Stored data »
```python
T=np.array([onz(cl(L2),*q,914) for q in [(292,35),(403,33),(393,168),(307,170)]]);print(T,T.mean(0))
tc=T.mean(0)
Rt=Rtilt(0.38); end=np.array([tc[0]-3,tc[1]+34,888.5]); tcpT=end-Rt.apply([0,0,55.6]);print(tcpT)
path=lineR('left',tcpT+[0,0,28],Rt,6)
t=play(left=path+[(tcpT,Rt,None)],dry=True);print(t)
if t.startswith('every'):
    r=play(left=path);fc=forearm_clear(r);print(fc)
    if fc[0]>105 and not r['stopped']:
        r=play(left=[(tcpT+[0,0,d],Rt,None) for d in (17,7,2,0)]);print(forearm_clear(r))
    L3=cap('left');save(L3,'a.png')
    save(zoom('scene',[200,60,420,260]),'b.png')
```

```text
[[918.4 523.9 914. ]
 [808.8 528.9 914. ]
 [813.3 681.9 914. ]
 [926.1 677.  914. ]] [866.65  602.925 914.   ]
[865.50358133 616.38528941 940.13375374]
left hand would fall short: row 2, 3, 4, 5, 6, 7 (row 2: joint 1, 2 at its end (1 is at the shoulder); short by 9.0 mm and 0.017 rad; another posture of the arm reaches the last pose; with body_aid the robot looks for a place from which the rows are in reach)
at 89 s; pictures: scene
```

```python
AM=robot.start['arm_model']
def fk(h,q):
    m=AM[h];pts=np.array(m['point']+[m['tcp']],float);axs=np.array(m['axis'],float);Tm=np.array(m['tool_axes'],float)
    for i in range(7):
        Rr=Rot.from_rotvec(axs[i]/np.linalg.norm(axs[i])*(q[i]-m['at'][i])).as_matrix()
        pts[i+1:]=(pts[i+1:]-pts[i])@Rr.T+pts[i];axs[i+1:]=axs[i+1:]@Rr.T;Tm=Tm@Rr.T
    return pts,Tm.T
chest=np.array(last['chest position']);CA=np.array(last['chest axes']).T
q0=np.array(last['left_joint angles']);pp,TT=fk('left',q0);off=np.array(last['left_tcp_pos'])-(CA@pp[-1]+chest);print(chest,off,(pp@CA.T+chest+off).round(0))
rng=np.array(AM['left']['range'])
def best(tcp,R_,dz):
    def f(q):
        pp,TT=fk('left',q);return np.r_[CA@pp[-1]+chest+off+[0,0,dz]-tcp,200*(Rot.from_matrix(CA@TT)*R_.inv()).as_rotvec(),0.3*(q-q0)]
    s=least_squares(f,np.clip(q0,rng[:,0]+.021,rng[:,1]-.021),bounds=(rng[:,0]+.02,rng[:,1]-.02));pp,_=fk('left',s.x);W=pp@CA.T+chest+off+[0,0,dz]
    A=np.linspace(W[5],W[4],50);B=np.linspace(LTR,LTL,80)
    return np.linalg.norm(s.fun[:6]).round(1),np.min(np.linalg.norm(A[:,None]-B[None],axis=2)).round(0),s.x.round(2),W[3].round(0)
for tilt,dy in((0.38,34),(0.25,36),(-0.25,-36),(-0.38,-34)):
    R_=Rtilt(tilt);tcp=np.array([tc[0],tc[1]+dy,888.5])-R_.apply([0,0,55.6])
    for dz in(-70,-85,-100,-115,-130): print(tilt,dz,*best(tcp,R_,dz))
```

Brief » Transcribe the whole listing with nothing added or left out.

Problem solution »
```python
T=np.array([onz(cl(L2),*q,914) for q in [(292,35),(403,33),(393,168),(307,170)]]);print(T,T.mean(0))
tc=T.mean(0)
Rt=Rtilt(0.38); end=np.array([tc[0]-3,tc[1]+34,888.5]); tcpT=end-Rt.apply([0,0,55.6]);print(tcpT)
path=lineR('left',tcpT+[0,0,28],Rt,6)
t=play(left=path+[(tcpT,Rt,None)],dry=True);print(t)
if t.startswith('every'):
    r=play(left=path);fc=forearm_clear(r);print(fc)
    if fc[0]>105 and not r['stopped']:
        r=play(left=[(tcpT+[0,0,d],Rt,None) for d in (17,7,2,0)]);print(forearm_clear(r))
    L3=cap('left');save(L3,'a.png')
    save(zoom('scene',[200,60,420,260]),'b.png')
```

```text
[[918.4 523.9 914. ]
 [808.8 528.9 914. ]
 [813.3 681.9 914. ]
 [926.1 677.  914. ]] [866.65  602.925 914.   ]
[865.50358133 616.38528941 940.13375374]
left hand would fall short: row 2, 3, 4, 5, 6, 7 (row 2: joint 1, 2 at its end (1 is at the shoulder); short by 9.0 mm and 0.017 rad; another posture of the arm reaches the last pose; with body_aid the robot looks for a place from which the rows are in reach)
at 89 s; pictures: scene
```

```python
AM=robot.start['arm_model']
def fk(h,q):
    m=AM[h];pts=np.array(m['point']+[m['tcp']],float);axs=np.array(m['axis'],float);Tm=np.array(m['tool_axes'],float)
    for i in range(7):
        Rr=Rot.from_rotvec(axs[i]/np.linalg.norm(axs[i])*(q[i]-m['at'][i])).as_matrix()
        pts[i+1:]=(pts[i+1:]-pts[i])@Rr.T+pts[i];axs[i+1:]=axs[i+1:]@Rr.T;Tm=Tm@Rr.T
    return pts,Tm.T
chest=np.array(last['chest position']);CA=np.array(last['chest axes']).T
q0=np.array(last['left_joint angles']);pp,TT=fk('left',q0);off=np.array(last['left_tcp_pos'])-(CA@pp[-1]+chest);print(chest,off,(pp@CA.T+chest+off).round(0))
rng=np.array(AM['left']['range'])
def best(tcp,R_,dz):
    def f(q):
        pp,TT=fk('left',q);return np.r_[CA@pp[-1]+chest+off+[0,0,dz]-tcp,200*(Rot.from_matrix(CA@TT)*R_.inv()).as_rotvec(),0.3*(q-q0)]
    s=least_squares(f,np.clip(q0,rng[:,0]+.021,rng[:,1]-.021),bounds=(rng[:,0]+.02,rng[:,1]-.02));pp,_=fk('left',s.x);W=pp@CA.T+chest+off+[0,0,dz]
    A=np.linspace(W[5],W[4],50);B=np.linspace(LTR,LTL,80)
    return np.linalg.norm(s.fun[:6]).round(1),np.min(np.linalg.norm(A[:,None]-B[None],axis=2)).round(0),s.x.round(2),W[3].round(0)
for tilt,dy in((0.38,34),(0.25,36),(-0.25,-36),(-0.38,-34)):
    R_=Rtilt(tilt);tcp=np.array([tc[0],tc[1]+dy,888.5])-R_.apply([0,0,55.6])
    for dz in(-70,-85,-100,-115,-130): print(tilt,dz,*best(tcp,R_,dz))
```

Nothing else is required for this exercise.